9) Das Local zur Aufzucht soll südlich215) liegen, und die Temperatur darin gleichmäßig gestellt werden können. So nothwendig frischer Luftzutritt ist, so schädlich wird ein starker Zug. Uebelriechende und luftverderbende Gegenstände dürfen nicht in der Nähe seyn.

10) Der Wärmegrad soll nach der Ausbrütung nie über + 20° R. und nie unter + 16° betragen, es muß aber immer frische Luft gegeben werden.

11) Bei regnerischem Wetter muß man öfters im Tage einen Rauch mit Wachholderbeeren oder Wachholder-Reisig machen, wobei die Raupen gegen die Einwirkung feuchter Luft gesichert werden216).

12) Unter diesen Umständen, und wenn das Futter nicht dik, sondern spärlich aufgelegt, aber öfters erneuert wird, machen die Raupen ihre regelmäßigen Häutungen, wachsen gesund heran und spinnen sich ein.

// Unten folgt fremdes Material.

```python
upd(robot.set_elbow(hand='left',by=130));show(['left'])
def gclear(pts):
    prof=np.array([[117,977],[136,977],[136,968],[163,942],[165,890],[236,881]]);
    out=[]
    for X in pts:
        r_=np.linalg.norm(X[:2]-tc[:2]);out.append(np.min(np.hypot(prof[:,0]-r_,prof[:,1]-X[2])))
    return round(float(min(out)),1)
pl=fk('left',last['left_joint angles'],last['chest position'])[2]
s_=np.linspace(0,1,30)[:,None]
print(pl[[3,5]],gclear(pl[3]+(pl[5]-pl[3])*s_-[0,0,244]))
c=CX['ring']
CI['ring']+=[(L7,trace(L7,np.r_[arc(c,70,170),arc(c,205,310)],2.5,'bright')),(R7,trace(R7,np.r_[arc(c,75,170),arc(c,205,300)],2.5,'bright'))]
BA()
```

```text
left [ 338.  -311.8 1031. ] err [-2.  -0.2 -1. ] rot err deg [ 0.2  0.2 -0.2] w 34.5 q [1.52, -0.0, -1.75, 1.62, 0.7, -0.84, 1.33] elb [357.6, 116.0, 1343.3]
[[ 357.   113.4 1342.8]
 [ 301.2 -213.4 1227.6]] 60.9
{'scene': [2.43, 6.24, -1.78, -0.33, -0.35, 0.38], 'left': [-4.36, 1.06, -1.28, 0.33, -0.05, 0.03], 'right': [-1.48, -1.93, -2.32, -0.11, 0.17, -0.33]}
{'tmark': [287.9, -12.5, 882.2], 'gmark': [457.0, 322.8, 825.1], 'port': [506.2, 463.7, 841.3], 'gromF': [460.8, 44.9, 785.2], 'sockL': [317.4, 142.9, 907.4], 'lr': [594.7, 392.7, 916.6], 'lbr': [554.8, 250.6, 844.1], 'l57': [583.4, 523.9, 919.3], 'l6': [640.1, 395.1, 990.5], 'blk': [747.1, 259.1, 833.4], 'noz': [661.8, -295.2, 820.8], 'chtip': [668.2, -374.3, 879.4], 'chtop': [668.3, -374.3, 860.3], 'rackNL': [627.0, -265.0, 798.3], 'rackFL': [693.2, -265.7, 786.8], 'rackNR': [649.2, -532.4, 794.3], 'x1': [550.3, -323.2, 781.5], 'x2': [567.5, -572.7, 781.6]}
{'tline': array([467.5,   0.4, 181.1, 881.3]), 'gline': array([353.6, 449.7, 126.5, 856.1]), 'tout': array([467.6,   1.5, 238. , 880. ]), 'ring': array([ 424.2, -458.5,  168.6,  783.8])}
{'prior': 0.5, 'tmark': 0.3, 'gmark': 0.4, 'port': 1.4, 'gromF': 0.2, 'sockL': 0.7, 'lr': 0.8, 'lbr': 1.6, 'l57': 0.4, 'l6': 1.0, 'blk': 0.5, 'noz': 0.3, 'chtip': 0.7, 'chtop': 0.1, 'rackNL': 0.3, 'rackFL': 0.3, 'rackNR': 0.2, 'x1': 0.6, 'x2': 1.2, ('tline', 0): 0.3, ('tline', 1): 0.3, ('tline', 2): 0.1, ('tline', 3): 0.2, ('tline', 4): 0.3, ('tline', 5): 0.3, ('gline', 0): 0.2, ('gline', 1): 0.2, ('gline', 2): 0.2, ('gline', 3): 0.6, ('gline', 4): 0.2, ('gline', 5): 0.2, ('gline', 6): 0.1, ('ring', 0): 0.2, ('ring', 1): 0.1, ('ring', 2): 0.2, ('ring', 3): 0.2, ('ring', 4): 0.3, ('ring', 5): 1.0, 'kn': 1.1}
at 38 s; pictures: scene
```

13) Die Raupen gehen vom Surrogate auf das Manlbeerblatt, und umgekehrt von diesem auf das Surrogat, und zwar zu jeder Zeit.

14) Raupen, die von der ersten Zeit an mit Surrogat, und von der zweiten Häutung mit Maulbeerblatt gefüttert sind, werden größer und fetter als solche, die durchaus mit Maulbeerlaub gefüttert wurden217).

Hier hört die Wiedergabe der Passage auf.